Стальные тиски слегка ослабли, но не разжались, а плечи Белецкого пару раз судорожно дрогнули.
– Белецкий, только ты ещё плакать не смей! И без тебя тут ламентаций хватило! – взмолился Дмитрий Николаевич, смущённый и до глубины души тронутый столь бурным проявлением радости со стороны друга, обычно хладнокровного и к демонстрации чувств не склонного.
Белецкий ещё несколько секунд удерживал Руднева в объятьях, и наконец, разжав их, отстранился.
– Jesus! (нем. Господи!) Да вы, как из преисподней вернулись! – ахнул он, осмотрев Дмитрия Николаевича с ног до головы.
– Из карцера, – поправил Руднев. – Хотя разница, на мой взгляд, невелика.
Тут в гостиной появился Никифор с чаем и пледом, и они на пару с Белецким принялись устраивать Дмитрия Николаевича на диване, кутая и обкладывая его подушками.
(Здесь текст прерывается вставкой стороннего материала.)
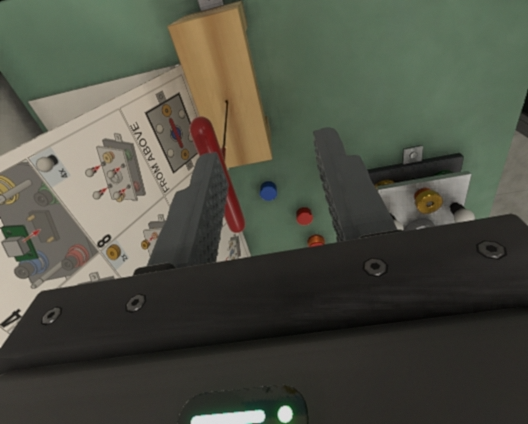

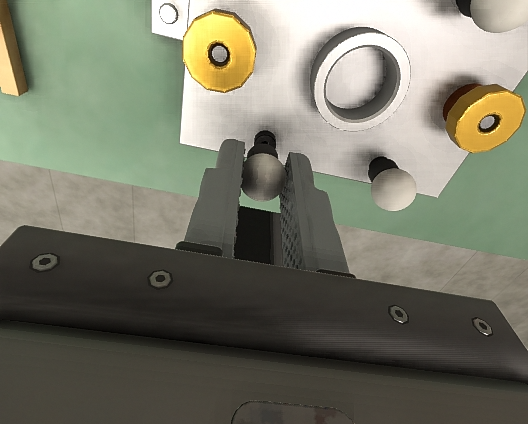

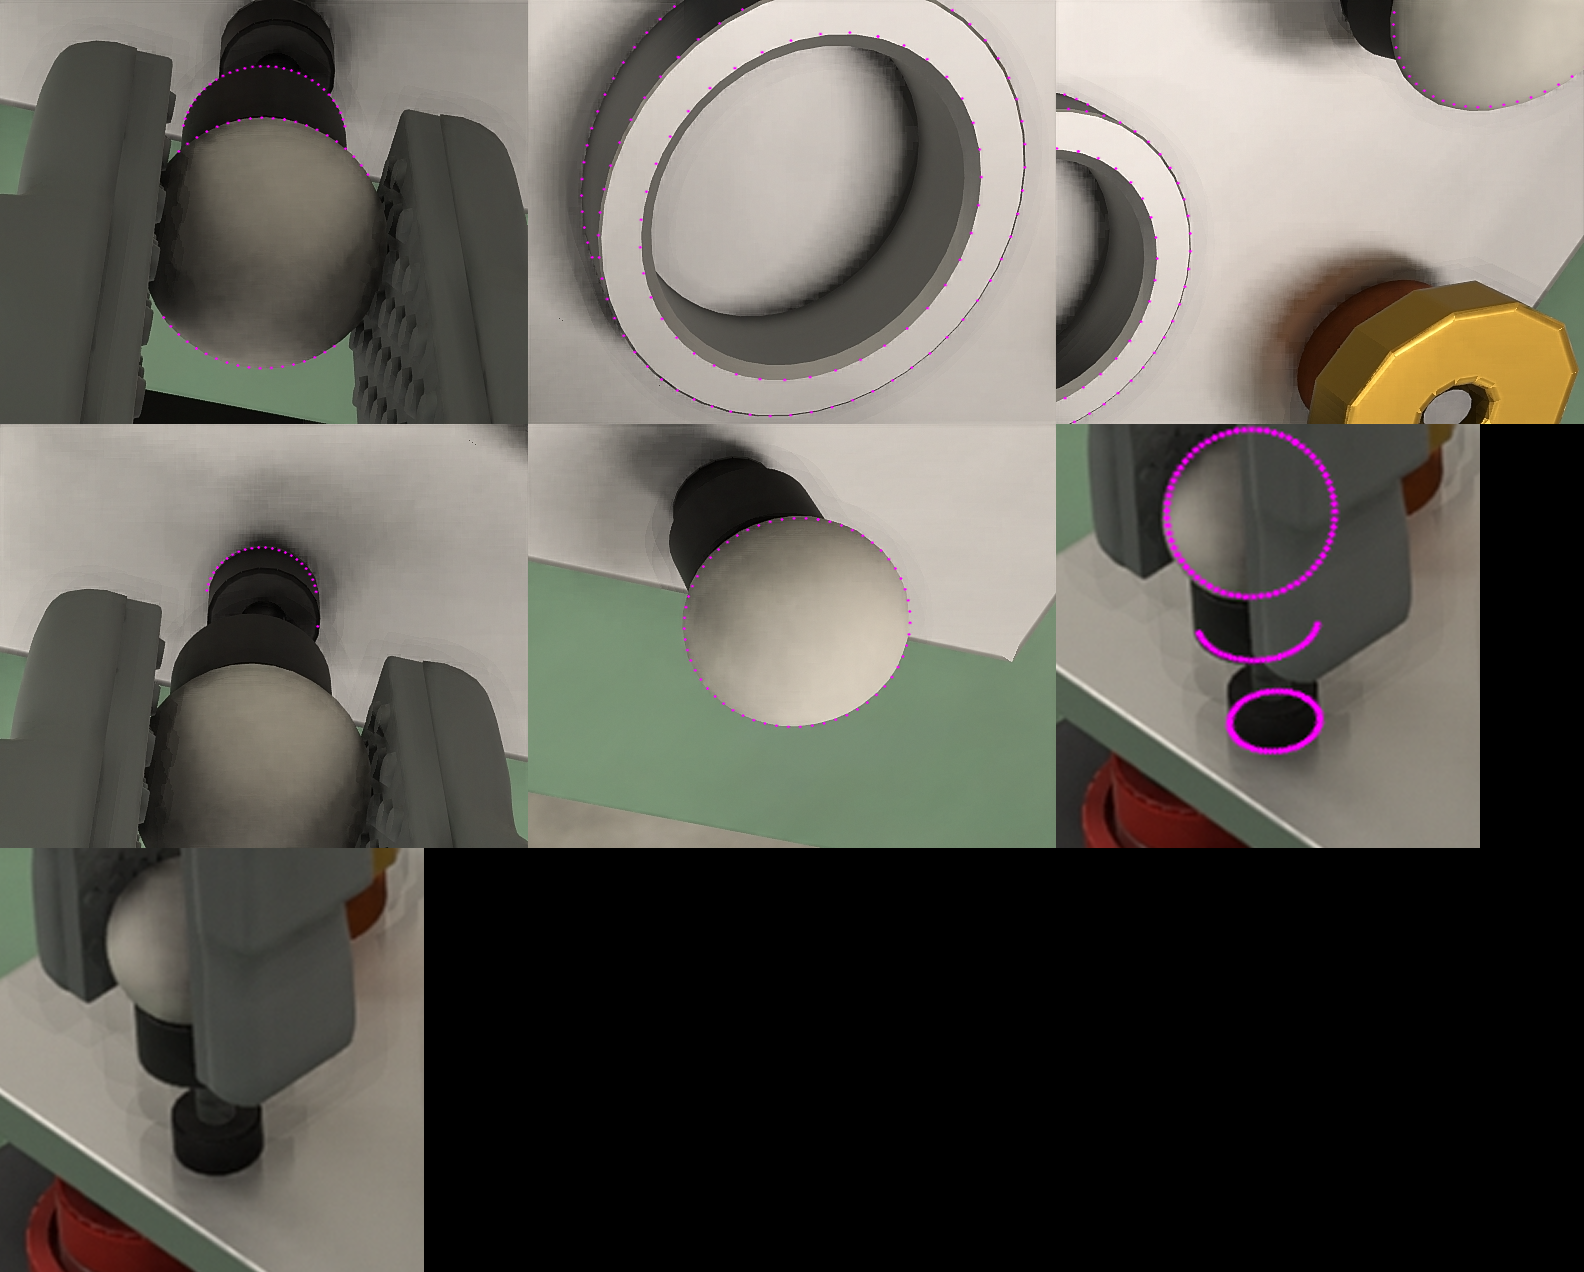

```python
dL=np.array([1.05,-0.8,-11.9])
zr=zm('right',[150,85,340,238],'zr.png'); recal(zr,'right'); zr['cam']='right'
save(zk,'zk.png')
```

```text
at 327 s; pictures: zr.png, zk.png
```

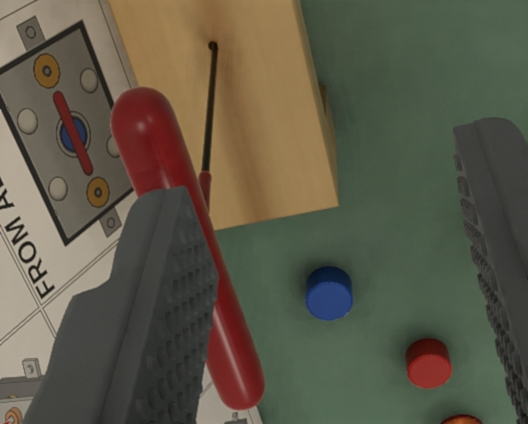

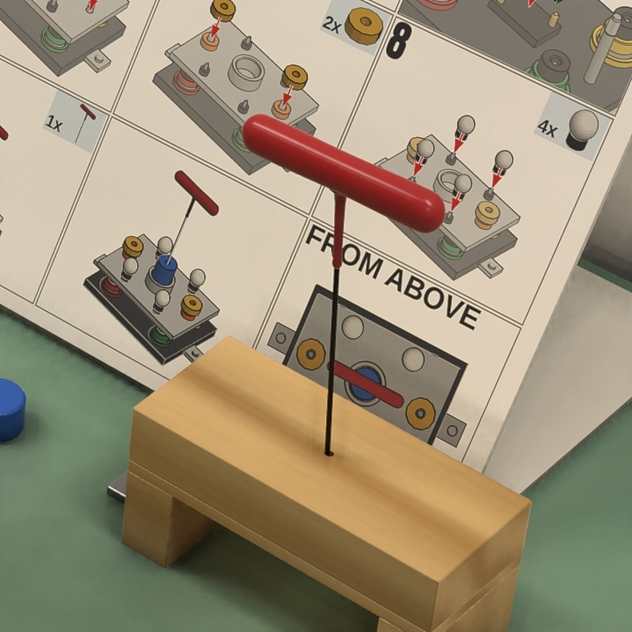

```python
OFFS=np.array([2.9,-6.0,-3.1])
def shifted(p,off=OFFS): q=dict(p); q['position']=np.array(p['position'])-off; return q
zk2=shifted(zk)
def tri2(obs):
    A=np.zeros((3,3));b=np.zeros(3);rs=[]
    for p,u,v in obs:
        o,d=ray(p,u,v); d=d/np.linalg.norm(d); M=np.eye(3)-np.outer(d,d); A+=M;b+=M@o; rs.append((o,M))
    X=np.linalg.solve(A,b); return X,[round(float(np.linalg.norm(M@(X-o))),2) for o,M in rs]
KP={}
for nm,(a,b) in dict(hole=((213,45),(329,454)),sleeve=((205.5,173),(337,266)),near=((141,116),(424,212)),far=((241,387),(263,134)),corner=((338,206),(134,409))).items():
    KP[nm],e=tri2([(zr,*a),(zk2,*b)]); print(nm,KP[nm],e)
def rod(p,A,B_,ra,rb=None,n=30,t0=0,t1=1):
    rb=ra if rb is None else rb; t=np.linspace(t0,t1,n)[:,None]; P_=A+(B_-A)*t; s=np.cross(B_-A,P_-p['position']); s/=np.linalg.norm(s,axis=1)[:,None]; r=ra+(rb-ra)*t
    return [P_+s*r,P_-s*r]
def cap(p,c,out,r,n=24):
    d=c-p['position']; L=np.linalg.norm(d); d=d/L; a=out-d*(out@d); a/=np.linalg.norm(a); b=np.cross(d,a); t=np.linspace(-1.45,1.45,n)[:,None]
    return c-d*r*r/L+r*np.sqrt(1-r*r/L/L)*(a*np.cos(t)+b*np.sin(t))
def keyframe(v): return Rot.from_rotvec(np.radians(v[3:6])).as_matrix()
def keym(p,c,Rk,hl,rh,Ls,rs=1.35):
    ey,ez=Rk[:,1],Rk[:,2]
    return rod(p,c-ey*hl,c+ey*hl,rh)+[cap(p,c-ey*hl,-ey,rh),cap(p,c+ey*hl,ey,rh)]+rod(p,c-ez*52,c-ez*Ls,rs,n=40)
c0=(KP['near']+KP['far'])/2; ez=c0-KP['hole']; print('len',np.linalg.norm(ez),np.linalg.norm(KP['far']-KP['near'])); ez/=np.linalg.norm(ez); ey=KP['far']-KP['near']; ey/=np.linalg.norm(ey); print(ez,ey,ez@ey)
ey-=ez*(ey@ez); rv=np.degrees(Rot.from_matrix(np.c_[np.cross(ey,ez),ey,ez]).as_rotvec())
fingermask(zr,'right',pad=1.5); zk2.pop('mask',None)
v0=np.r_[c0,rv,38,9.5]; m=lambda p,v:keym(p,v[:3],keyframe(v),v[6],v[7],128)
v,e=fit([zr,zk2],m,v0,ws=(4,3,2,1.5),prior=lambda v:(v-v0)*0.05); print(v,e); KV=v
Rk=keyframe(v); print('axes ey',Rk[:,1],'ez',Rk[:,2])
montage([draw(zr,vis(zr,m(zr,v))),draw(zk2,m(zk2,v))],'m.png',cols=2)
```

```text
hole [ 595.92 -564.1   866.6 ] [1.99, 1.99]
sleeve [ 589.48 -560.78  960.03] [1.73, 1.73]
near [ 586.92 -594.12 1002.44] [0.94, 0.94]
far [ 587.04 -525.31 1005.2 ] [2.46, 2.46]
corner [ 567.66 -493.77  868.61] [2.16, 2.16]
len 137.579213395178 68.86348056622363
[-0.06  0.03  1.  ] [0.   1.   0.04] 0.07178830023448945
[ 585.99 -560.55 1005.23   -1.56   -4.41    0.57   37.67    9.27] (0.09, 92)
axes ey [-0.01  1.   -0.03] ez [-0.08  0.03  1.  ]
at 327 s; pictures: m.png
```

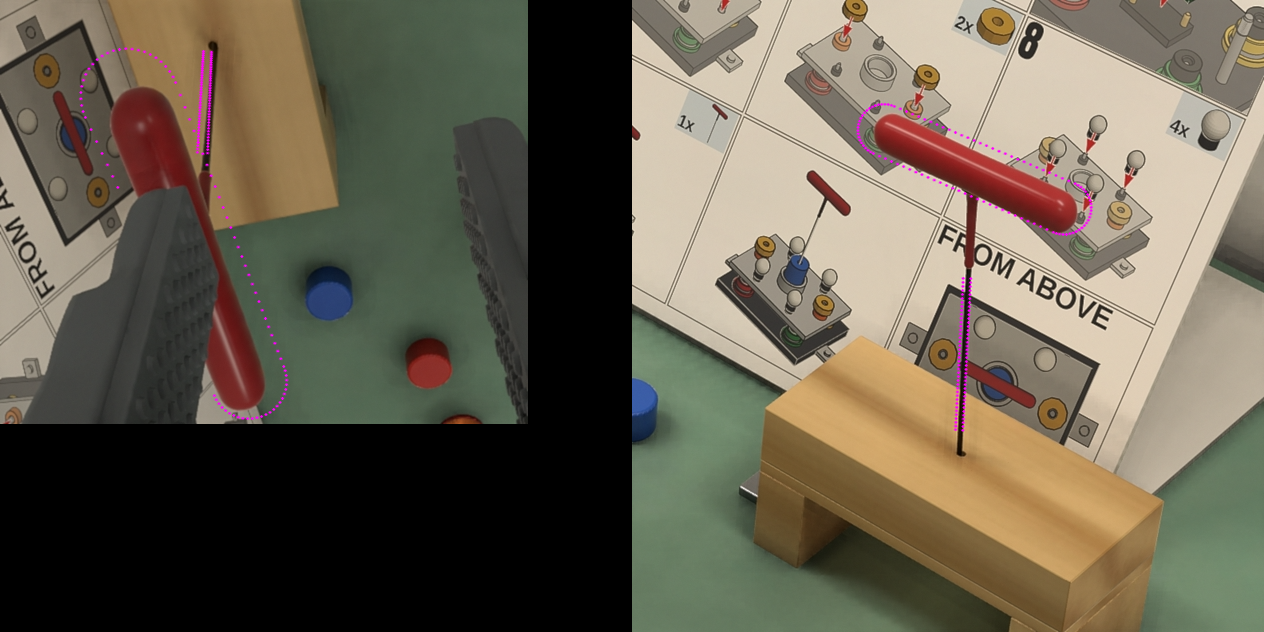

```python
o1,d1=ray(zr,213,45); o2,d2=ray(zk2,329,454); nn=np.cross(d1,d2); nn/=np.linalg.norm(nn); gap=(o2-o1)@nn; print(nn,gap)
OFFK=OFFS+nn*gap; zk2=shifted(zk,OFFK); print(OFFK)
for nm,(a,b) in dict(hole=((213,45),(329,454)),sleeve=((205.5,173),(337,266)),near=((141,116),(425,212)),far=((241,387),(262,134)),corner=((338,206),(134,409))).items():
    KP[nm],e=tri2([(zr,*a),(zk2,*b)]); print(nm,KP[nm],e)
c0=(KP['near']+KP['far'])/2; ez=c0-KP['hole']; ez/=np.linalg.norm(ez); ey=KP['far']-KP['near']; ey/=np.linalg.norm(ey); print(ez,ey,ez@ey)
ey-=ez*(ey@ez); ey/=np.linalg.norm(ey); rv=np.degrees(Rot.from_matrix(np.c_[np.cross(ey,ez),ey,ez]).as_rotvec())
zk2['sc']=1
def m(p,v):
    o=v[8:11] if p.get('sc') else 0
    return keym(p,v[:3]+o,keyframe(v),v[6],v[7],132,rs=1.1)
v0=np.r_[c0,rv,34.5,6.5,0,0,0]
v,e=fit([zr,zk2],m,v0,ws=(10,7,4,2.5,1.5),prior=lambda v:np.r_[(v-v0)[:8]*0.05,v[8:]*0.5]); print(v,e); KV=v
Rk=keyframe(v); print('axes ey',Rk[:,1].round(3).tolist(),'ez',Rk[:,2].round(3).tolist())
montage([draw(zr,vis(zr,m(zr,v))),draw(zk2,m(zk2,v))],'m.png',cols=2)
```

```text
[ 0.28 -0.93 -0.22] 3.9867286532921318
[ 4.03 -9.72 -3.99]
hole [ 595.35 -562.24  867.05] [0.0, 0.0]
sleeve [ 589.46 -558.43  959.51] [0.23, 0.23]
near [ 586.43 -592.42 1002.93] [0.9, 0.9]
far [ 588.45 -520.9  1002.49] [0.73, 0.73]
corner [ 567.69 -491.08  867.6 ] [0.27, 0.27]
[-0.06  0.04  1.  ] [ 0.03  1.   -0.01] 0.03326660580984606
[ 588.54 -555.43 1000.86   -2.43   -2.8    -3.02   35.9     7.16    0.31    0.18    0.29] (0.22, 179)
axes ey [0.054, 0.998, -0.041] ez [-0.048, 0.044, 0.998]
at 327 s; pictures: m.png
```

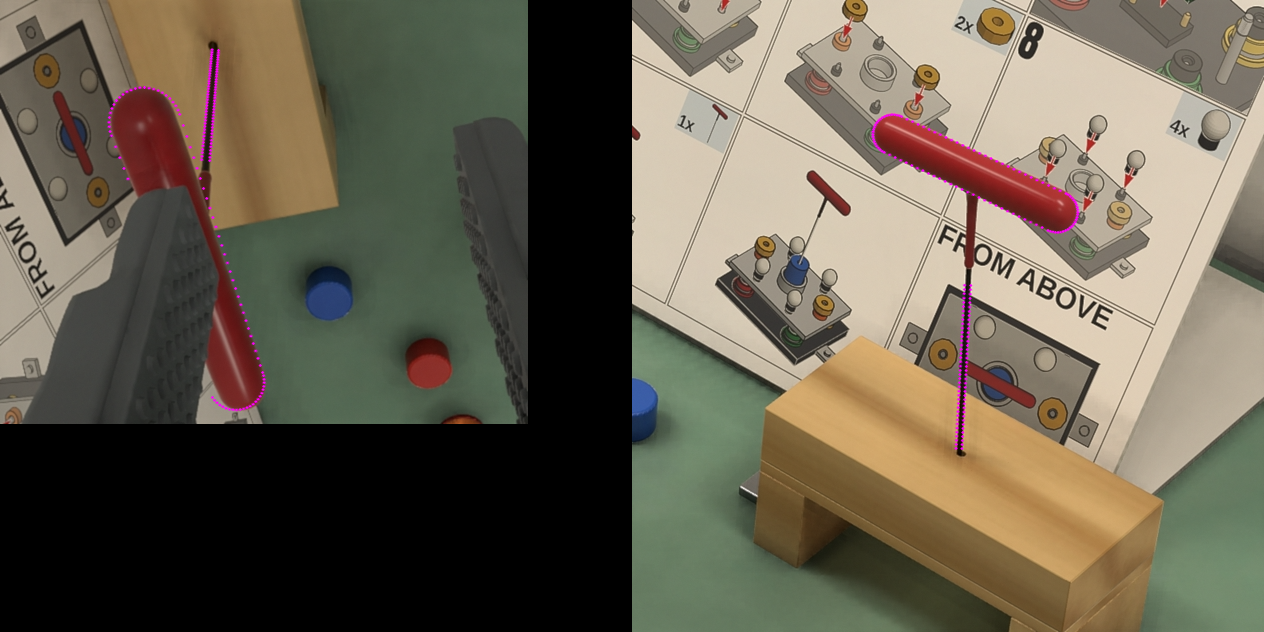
В обычное время Руднев терпеть не мог суеты вокруг своей персоны, но сейчас избыточная и трепетная забота воспринималась им охотно и с благодарностью.
Из кухни выкатилась радостная и деловитая Настасья Варфоломеевна, таща целый поднос невероятно вкусно пахнущей еды.
– Вот, барин, откушайте! – зачастила женщина. – Хлебушек свежий. Картошечка на маслице сливочным. Кулеш с мясцом куриным белым. Молочко томлёное.
Было просто непостижимо, когда Настасья Варфоломеевна всё это успела состряпать и где взяла свежий хлеб, молоко, масло и курицу.
Белецкий, однако, кухаркин энтузиазм остудил, заявив, что изголодавшемуся Дмитрию Николаевичу сразу усердствовать с едой никак нельзя, и велел оставить для него лишь порцию супа, которую ещё и перетёр в неприглядную кашицу. Впрочем, Руднев не привередничал, находя, что и перетёртый кулеш несравненно вкуснее и сытнее тюремной баланды.